En Rengo hay un nombre que suena como silbato antes del puntapié inicial. Él está en cada cancha, en cada grito, en cada foto que inmortaliza una jugada de barrio como si fuera final de Mundial.
Mauricio Pérez Hermosilla, aunque el mundo futbolero lo conoce por su apodo de guerra: Manita. Y con el tiempo nació su programa deportivo, Manita Deportes, y con el tiempo dejó de ser un nombre. Se volvió una marca de amor por el fútbol, una huella que pisa fuerte en todas las canchas de la región.
Desde niño, Manita estuvo ahí. Con los pies embarrados, las rodillas raspadas y la vista clavada en la pelota como si fuera una estrella lejana que, de algún modo, podía alcanzarse. No necesitó escuela de talentos ni academias de elite. Aprendió a amar el fútbol entre arcos hechos con piedras, con balones remendados que picaban extraño y goles que se gritaban como si fueran eternos. Su infancia fue un desfile de partidos en potreros donde las líneas no estaban pintadas, pero el corazón marcaba la cancha.
No hizo carrera en estadios internacionales ni firmó contratos con grandes medios. No lo necesitaba. Su vocación siempre fue otra: estar donde nadie más quiere estar, contar lo que nadie más cuenta. Esos partidos de domingo en canchas polvorientas, los goles de un Sub-13 que no saldrán en la prensa nacional, los abrazos silenciosos tras un empate que sabe a victoria.
Manita no narra goles. Los vive, los anota, los fotografía, los convierte en memoria. Es reportero de alma y de calle, cronista de los rincones donde el fútbol todavía es juego, sudor y fe.

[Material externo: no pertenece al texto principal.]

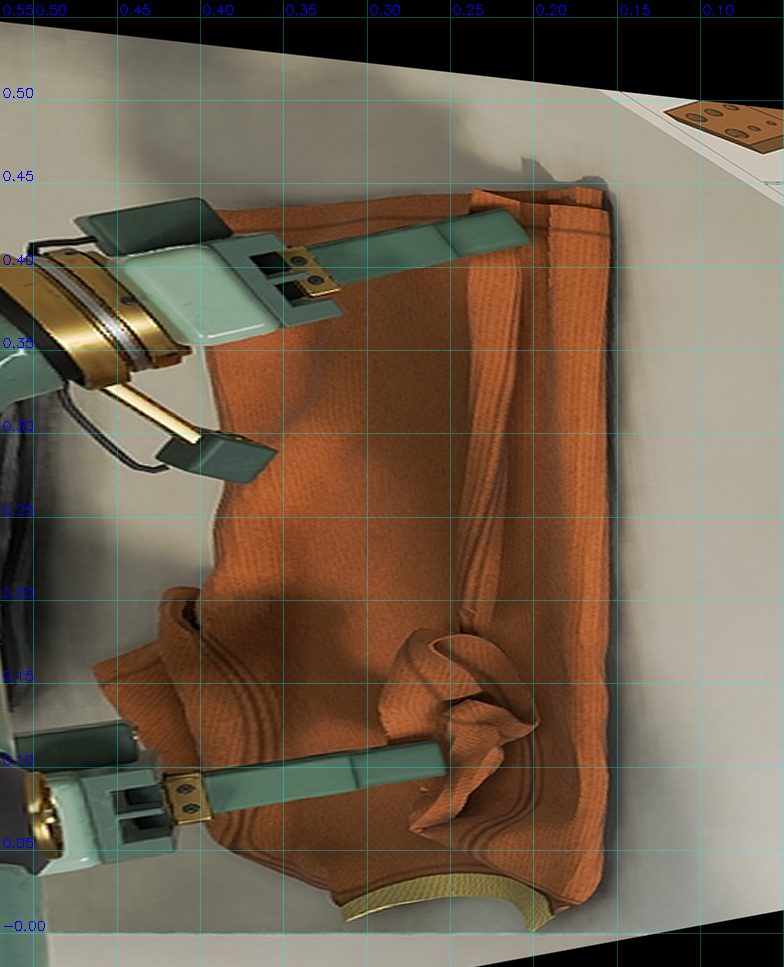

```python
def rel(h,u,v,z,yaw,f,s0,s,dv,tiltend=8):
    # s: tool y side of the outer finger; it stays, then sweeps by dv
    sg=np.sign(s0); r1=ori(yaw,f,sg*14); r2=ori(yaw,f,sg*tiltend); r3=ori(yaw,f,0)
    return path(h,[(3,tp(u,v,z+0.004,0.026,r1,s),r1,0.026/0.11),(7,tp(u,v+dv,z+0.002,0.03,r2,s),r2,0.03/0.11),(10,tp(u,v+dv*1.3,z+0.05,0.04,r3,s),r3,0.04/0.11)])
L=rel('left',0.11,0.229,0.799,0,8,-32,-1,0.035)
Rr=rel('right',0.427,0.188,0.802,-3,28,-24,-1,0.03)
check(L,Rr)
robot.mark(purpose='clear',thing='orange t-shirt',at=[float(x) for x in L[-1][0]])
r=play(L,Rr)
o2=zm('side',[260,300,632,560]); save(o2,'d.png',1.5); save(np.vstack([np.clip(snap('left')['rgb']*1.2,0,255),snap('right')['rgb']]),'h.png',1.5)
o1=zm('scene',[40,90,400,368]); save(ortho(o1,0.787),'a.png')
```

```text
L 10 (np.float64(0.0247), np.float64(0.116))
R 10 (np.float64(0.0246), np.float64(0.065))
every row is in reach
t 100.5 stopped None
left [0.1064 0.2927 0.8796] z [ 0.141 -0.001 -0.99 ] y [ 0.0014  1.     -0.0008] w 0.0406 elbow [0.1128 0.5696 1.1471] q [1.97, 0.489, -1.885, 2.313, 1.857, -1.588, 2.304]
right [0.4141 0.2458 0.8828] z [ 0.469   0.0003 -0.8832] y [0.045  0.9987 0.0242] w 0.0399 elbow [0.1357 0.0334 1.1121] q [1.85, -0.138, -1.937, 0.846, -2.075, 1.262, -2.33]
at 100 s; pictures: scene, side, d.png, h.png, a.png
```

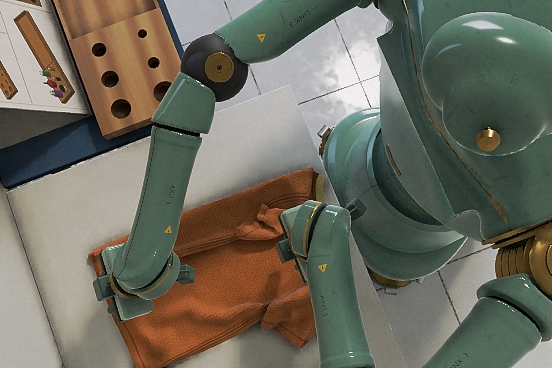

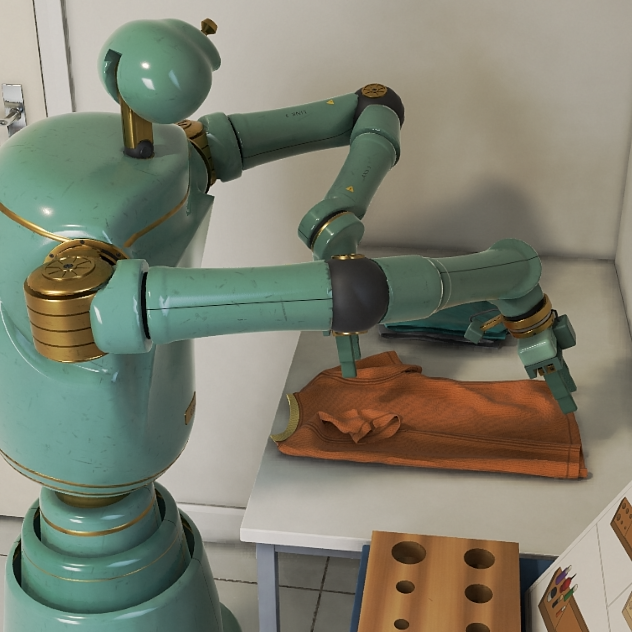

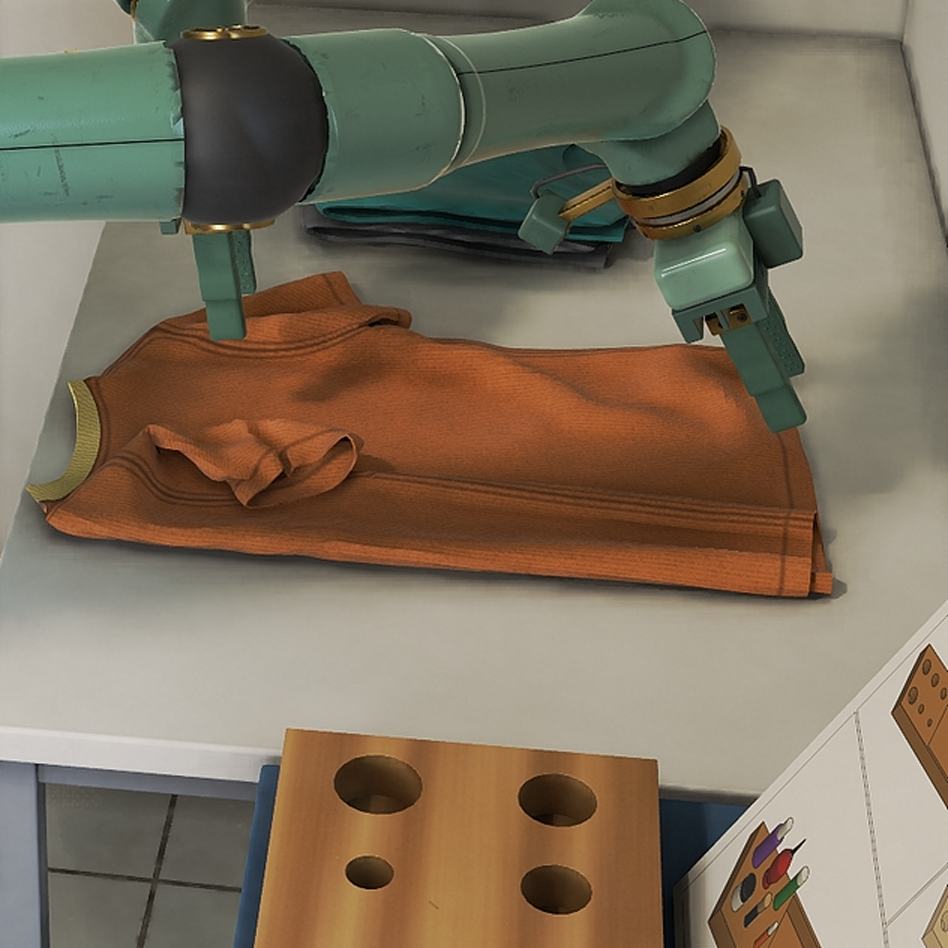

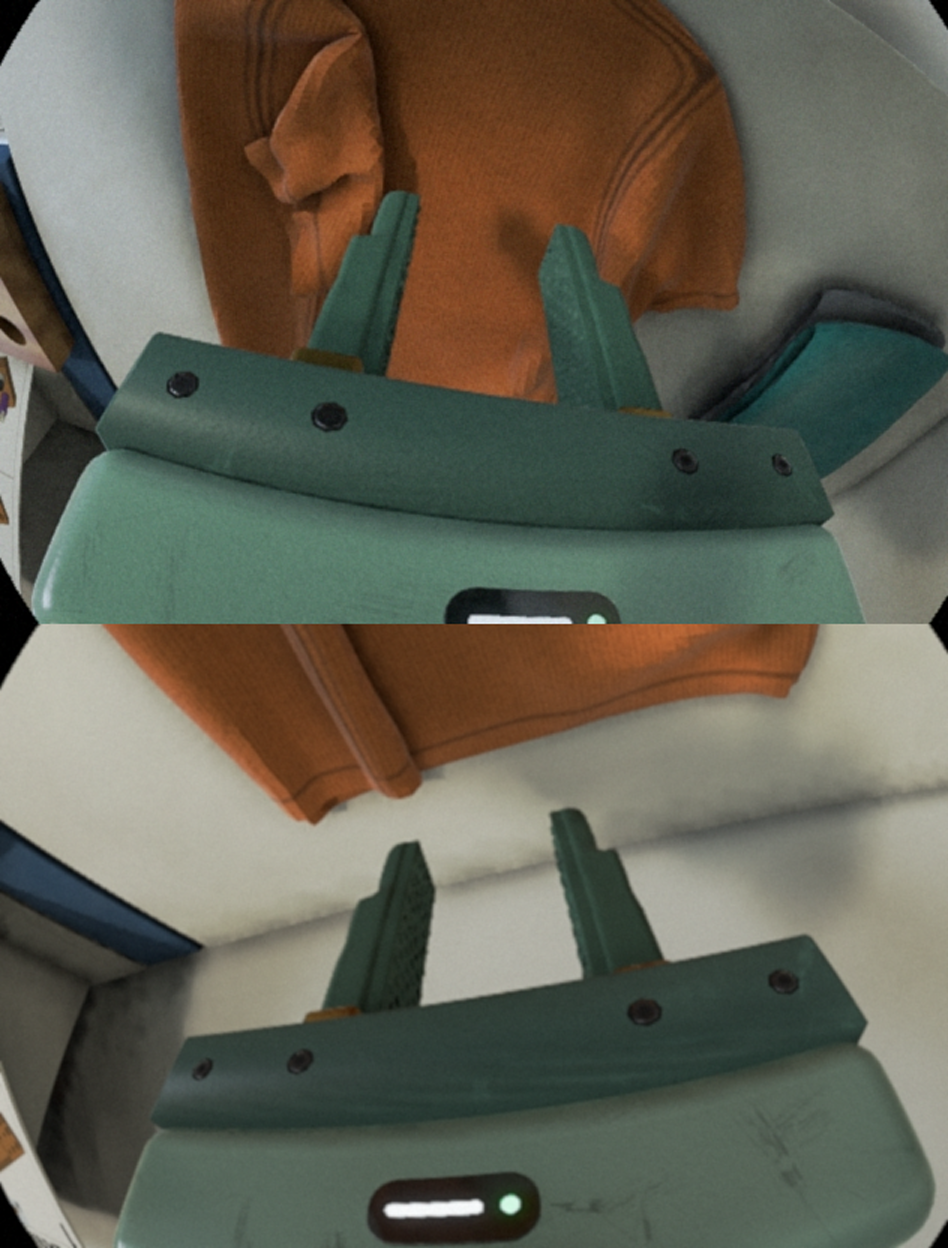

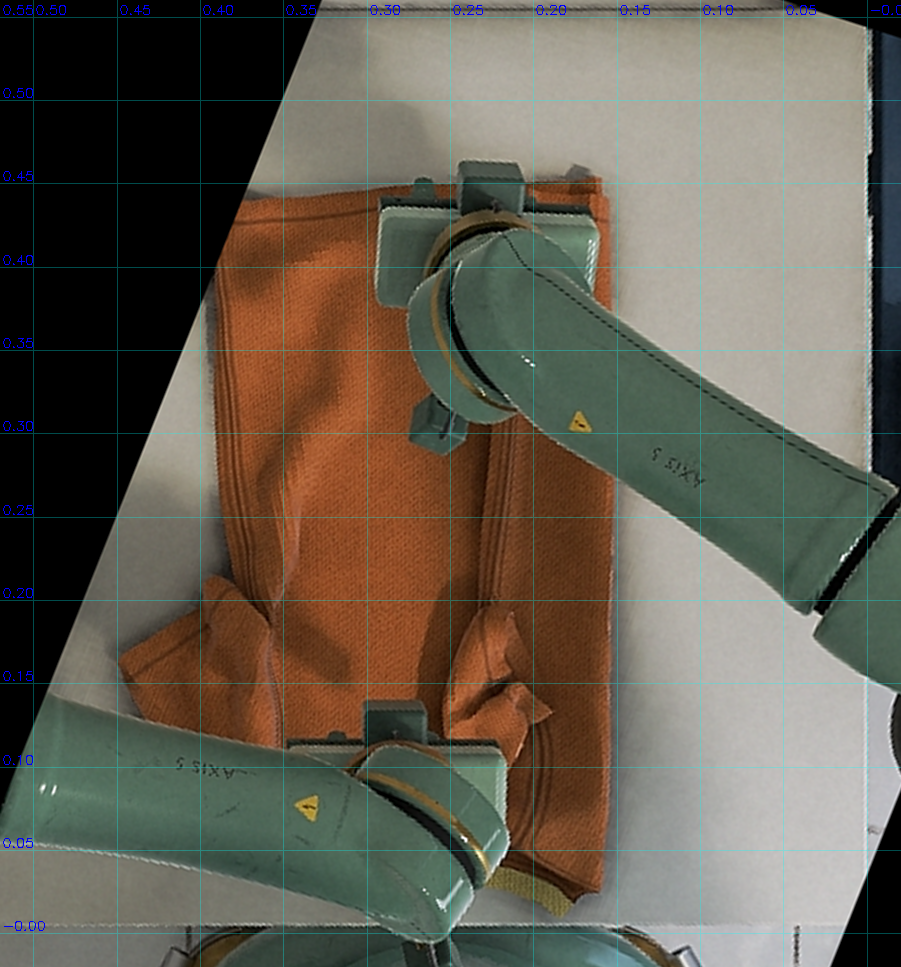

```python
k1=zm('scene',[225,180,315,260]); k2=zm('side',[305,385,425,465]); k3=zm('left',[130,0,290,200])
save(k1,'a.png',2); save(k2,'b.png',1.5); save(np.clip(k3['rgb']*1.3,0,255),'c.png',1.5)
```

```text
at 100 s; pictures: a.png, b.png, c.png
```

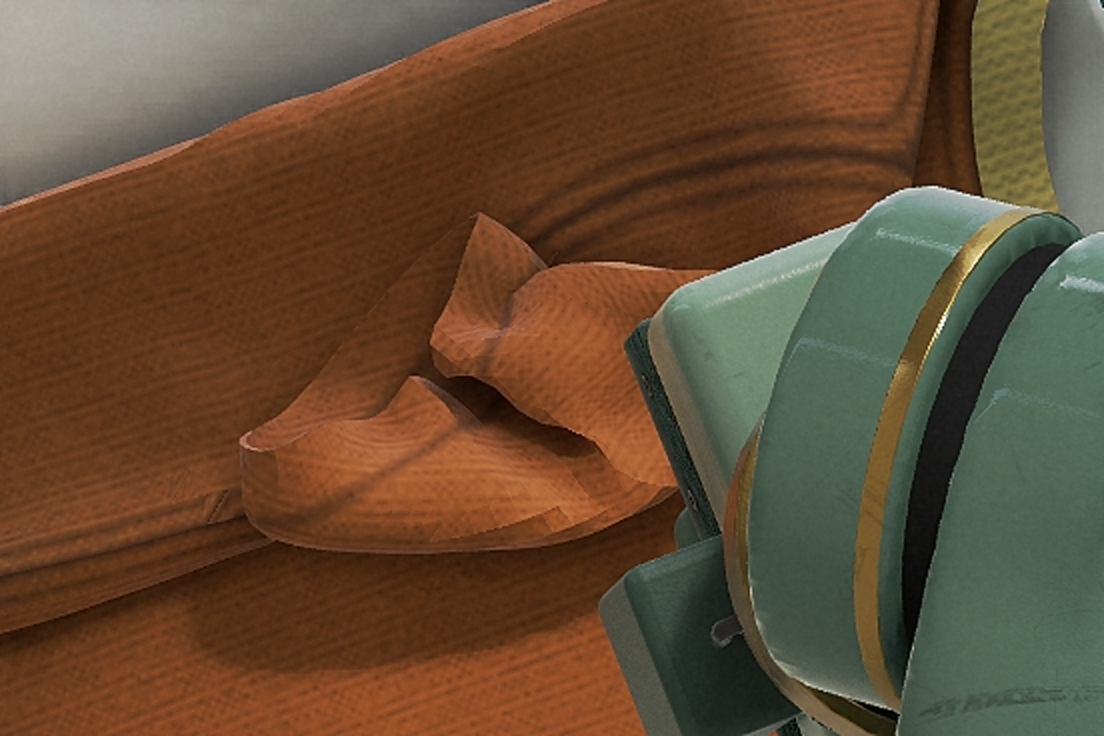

Con los años, su pasión se volvió contagiosa. Formó un equipo. Uno que, como él, no le teme al barro ni a la lluvia. Jóvenes y veteranos que aprenden de su ejemplo: constancia, respeto, humildad. Y sobre todo, amor verdadero por el deporte, sin maquillaje ni filtro.
Hoy, Manita Deportes es un testimonio de esfuerzo. Cubren desde el profesionalismo hasta la liga rural. Con cada historia que publican, con cada foto, con cada crónica, levantan el corazón de un pueblo que respira fútbol.
A veces llega en su auto cargado de equipos, otras simplemente con su celular y su cuaderno. Siempre atento, siempre dispuesto. Porque no importa el medio, lo que importa es la mirada. Y la de Manita ve lo que otros no ven: las lágrimas del perdedor noble, el orgullo en los ojos de un joven que debutó, la hinchada pequeña que canta como si jugara la selección.
Manita no busca fama. Su recompensa es otra: ver cómo un niño sonríe cuando se ve en una publicación, cómo un equipo amateur se siente importante porque alguien contó su historia.
Y cuando algún día el tiempo lo obligue a guardar sus cámaras, quedará su legado. Porque el fútbol renguino tiene memoria, y en ella estará siempre él: Manita, el reportero que convirtió su vida en una crónica de amor por la cancha.